We parents love it when our children are happy. Their smiles and laughter bring us joy, and we feel sad when they are upset. We have a strong urge to protect our children from uncomfortable feelings. I see it all of the time. It starts when your little child falls down and you say, “You are ok! See you’re not even bleeding.” Or maybe a toy gets broken and you say, “Don’t cry. It’s just a toy. We can get you another one.” We have the urge to fix or stop those uncomfortable feelings. But let me ask you; can we really make sure our children are happy all of the time? Even more than that, should we really try?
You see, when we get into the habit of stopping or fixing every uncomfortable feeling our children have, we begin to teach them that they are not ok unless they are feeling good. We miss the mark on showing them what TRUE happiness is all about. Studies done on adults who are considered “happy” show that true happiness is about resiliency and the ability to be content even when things are not perfect. Because the reality is we live in a flawed and imperfect world. Bad things WILL happen. There will be things that you cannot fix and cannot protect your children from. As an entire society we are learning this lesson as COVID-19 has changed our day to day lives in ways we never expected. The children and adults who are weathering this storm best are the ones who have learned that joy and contentment can continue to exist in the face of adversity.

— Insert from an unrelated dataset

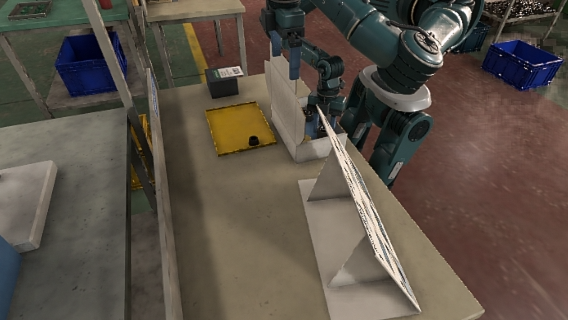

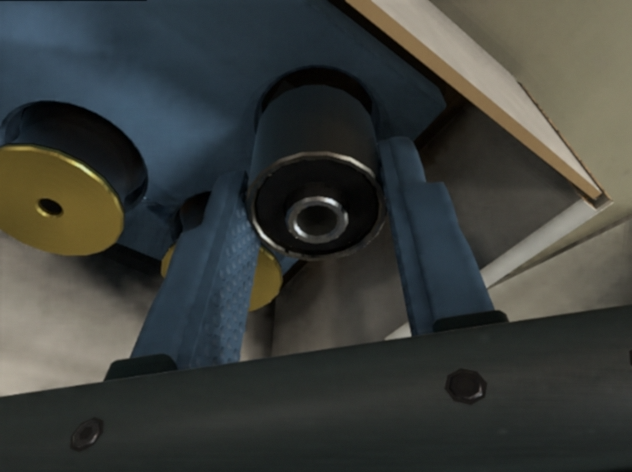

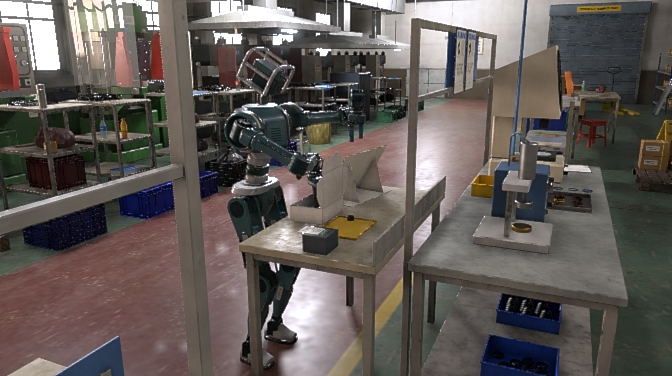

Another problem we run into by constantly fixing unhappiness is that we teach our children that they are not responsible for their own happiness! They will blame you, others, and the world when they are not happy, and they will feel powerless to change it or face it themselves. It is hard to feel content or resilient when you feel helpless. There will be situations they cannot control, but that is different than feeling helpless. My own daughter has Type 1 Diabetes. That is not something I can make go away, no matter how hard I wish it. Instead, I help her focus on what she can control; how to care for herself so that she can do all of the things she loves.
So what do our children really need from us when they are unhappy? Step one, don’t rescue your children when they make a mistake or when things get hard. Instead, more than anything else, they need empathy and support. They need a hug. They need to hear that we see they are upset, and that can feel hard. Teach them to pray. Help them brainstorm about solutions. Help them decide what they need to do to either fix the situation for THEMSELVES or what will help them cope. Sometimes they will require your help, and that is ok. But only provide just enough to put them on the path to helping themselves. Do NOT tell them life is hard so suck it up. Instead, if you can give them empathy and support, they will see that, yes, life can be hard and sad, but I am loved and I can be ok. Then you will be helping your children learn contentment and resilience, which will set them on the path of true happiness. You will help them find that place where adversity exists but so does joy.